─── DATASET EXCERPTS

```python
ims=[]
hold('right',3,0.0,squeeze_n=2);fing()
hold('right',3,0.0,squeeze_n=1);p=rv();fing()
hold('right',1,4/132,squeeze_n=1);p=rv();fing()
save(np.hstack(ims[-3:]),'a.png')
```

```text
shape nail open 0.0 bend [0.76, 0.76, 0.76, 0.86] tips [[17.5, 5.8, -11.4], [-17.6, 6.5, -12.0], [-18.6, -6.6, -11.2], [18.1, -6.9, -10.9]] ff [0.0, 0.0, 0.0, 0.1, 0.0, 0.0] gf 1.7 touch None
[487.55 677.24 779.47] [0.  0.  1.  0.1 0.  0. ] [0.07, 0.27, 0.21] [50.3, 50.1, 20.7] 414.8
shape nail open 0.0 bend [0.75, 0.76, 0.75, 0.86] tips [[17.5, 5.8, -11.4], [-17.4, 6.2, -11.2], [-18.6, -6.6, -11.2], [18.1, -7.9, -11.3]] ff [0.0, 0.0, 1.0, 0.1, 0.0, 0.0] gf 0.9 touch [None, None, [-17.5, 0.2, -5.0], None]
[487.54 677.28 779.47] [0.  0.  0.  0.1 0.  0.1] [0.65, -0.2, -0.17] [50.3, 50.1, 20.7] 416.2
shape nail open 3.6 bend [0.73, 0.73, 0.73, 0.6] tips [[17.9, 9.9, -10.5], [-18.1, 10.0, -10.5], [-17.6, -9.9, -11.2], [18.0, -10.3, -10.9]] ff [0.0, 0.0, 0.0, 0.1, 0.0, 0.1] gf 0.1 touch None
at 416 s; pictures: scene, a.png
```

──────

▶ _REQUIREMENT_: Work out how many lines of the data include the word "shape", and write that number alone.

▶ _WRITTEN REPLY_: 3